Some of the Florida House lawmakers, however, weren’t as unyielding. Demand for natural gas to produce electricity is expected to grow by 97% in Florida by 2020, noted Rep. John Mica (R-FL). Twenty-eight of the 34 new generation plants planned for the state over the next decade will be gas-fired, he said. “Where are we going to get the natural gas? You can’t have it both ways,” he told his Florida colleagues.

“I think [Rep.] Mica is right. There’s plenty of gas, and I think we should drill for that gas. I think there’s room for compromise on drilling, but let’s not fight over this pipeline,” said Rep. Dan Miller (R-FL), through whose district Gulfstream will be routed.

With respect to the planned Lease Sale 181 for offshore Florida, “I think we need to open that up to discussion,” he noted, adding that Florida House lawmakers were caught between state Gov. Jeb Bush, an avowed opponent of Florida offshore drilling, and President Bush.

Rep. Young said the entire debate over whether or not to include Callahan’s anti-Gulfstream measure in the legislation was really “about nothing,” given that the Federal Energy Regulatory Commission already has certificated the pipeline and it has received its permits. In fact, Gulfstream plans to begin laying pipe in the Gulf this weekend.

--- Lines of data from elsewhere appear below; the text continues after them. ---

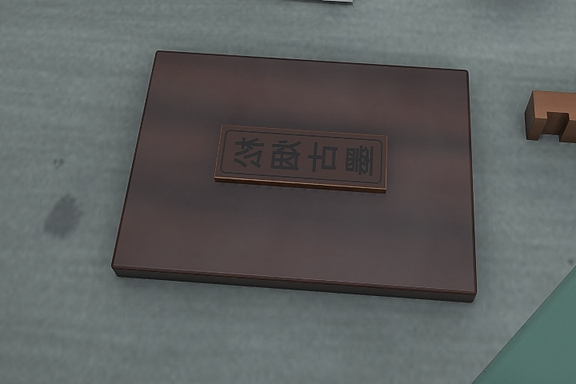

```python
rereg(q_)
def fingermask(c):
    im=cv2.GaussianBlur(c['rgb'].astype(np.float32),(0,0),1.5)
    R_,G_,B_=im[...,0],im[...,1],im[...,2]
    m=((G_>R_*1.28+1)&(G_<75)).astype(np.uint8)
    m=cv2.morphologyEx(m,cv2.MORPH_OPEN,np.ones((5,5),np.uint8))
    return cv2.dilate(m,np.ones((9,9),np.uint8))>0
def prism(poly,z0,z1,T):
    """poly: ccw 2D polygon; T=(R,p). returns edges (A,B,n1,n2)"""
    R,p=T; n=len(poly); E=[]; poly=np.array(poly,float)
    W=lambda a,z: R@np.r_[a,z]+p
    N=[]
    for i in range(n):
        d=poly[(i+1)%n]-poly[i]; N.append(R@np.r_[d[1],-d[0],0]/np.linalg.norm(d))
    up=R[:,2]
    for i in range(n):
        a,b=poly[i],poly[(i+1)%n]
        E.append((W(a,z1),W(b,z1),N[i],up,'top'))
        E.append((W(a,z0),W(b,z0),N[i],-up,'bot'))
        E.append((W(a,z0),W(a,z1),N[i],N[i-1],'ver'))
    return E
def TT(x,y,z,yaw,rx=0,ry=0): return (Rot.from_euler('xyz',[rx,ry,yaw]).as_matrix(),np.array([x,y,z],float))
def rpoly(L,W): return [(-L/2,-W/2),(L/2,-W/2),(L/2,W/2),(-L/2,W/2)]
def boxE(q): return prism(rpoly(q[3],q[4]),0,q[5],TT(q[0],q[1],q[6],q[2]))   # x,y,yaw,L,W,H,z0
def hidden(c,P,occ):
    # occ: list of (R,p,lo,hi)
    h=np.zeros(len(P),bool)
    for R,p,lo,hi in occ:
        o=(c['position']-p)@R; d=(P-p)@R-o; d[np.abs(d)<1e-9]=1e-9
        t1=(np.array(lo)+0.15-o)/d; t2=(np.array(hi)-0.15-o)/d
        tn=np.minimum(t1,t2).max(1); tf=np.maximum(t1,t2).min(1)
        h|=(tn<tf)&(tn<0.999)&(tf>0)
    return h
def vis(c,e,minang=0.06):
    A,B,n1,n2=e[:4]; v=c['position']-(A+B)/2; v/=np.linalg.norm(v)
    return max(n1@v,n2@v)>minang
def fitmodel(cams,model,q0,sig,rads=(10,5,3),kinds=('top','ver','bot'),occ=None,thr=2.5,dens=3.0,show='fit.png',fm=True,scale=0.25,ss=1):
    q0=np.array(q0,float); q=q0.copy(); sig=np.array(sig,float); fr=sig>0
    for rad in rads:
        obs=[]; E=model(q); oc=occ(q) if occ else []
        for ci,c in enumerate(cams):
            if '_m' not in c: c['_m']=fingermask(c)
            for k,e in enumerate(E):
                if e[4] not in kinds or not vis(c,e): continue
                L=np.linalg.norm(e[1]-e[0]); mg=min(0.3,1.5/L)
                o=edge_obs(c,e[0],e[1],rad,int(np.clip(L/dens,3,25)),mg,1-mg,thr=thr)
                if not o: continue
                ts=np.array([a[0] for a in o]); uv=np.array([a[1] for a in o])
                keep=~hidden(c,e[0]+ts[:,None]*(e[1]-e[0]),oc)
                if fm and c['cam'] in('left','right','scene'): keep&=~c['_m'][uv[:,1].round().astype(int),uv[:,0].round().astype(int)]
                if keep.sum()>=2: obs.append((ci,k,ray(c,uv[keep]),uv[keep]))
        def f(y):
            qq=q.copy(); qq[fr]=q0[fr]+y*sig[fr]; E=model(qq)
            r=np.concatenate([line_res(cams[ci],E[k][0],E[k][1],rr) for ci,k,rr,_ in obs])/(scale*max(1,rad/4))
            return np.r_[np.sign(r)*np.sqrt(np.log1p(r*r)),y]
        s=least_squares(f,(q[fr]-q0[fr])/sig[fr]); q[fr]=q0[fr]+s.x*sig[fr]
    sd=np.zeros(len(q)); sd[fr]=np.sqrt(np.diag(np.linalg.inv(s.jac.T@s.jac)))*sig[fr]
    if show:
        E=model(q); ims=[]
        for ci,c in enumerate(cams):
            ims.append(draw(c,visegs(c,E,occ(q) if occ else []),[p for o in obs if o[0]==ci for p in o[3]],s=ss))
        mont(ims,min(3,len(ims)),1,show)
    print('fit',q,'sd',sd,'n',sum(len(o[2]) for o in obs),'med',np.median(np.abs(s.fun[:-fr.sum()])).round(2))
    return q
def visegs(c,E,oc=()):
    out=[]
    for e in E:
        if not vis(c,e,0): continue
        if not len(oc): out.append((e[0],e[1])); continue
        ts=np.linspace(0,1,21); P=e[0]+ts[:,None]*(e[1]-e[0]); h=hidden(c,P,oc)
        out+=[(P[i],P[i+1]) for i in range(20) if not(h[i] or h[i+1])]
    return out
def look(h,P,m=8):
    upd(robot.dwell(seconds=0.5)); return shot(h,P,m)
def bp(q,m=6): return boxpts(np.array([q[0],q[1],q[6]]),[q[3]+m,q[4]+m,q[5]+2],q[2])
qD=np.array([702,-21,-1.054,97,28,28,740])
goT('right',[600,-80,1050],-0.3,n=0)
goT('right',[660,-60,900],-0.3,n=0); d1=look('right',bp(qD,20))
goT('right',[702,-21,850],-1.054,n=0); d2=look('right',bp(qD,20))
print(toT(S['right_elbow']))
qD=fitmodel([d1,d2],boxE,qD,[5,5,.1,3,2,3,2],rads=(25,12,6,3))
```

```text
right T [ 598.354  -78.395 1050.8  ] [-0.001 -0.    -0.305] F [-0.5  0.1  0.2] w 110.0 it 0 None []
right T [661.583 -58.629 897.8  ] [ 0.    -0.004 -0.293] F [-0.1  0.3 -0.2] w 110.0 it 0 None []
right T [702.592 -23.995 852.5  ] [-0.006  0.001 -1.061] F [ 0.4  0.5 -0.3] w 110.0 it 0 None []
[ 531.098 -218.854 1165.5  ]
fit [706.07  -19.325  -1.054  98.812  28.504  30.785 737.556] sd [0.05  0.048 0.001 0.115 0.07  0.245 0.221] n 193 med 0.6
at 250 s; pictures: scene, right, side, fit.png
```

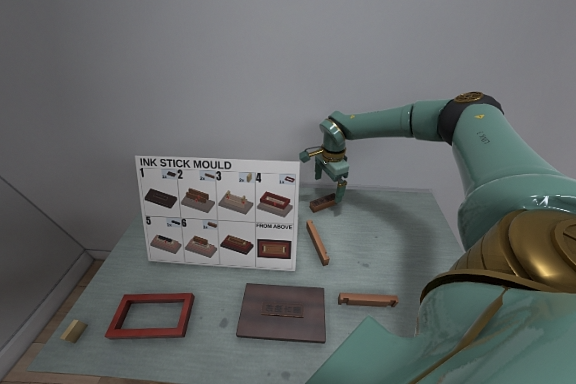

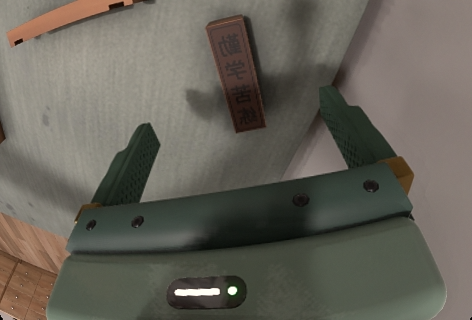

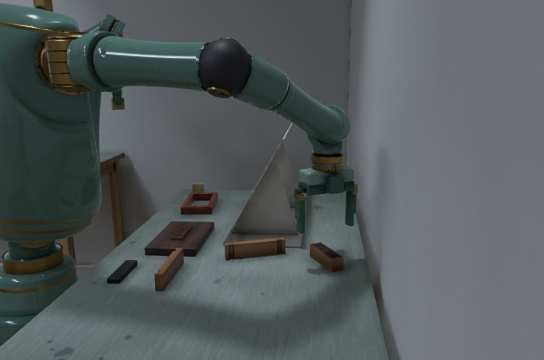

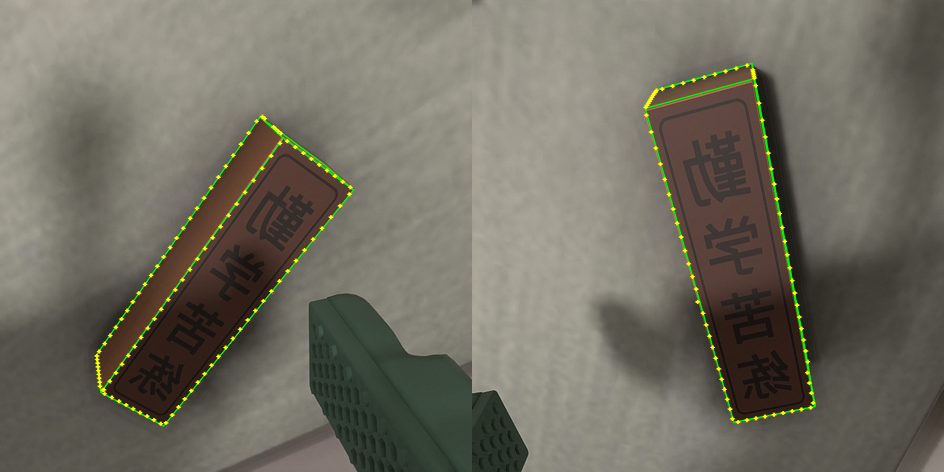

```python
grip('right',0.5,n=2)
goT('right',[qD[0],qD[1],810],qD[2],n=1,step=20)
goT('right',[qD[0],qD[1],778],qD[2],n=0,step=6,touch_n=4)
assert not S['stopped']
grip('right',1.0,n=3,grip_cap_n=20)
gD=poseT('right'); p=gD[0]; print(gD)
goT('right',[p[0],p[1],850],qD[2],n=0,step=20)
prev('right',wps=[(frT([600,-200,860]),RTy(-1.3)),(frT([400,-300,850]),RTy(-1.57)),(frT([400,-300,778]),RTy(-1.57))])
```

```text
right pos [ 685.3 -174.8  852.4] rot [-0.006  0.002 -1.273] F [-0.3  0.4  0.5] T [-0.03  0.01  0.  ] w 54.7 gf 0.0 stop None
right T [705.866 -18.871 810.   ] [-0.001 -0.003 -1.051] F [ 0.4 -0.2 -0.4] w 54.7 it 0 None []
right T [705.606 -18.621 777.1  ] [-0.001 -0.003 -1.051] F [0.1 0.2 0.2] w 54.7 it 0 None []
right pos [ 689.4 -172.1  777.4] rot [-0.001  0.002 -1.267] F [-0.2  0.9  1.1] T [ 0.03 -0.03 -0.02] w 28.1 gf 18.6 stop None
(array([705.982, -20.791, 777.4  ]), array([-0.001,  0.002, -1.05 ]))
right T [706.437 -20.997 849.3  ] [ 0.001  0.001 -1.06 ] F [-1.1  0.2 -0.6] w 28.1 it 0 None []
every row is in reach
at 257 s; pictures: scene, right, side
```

Specifically, the Callahan amendment bars FERC from using any funds allocated under the legislation “or any other act” to “complete the remaining reviews and issue further authorizations to proceed” with the construction of the Gulfstream project. FERC issued a certificate for the $1.7 billion Gulfstream pipeline project in February. The pipeline has a targeted in-service date of June 1, 2002, and would offer Florida customers pipeline-on-pipeline competition for the first time. The market has long been dominated by a single pipeline, Florida Gas Transmission. When completed, the Gulfstream pipeline will run from Mobile Bay, AL, under the Gulf of Mexico and come ashore on the west coast of Florida near Tampa, where it will supply 1.13 Bcf/d of natural gas to an ever-expanding power generation market in the state.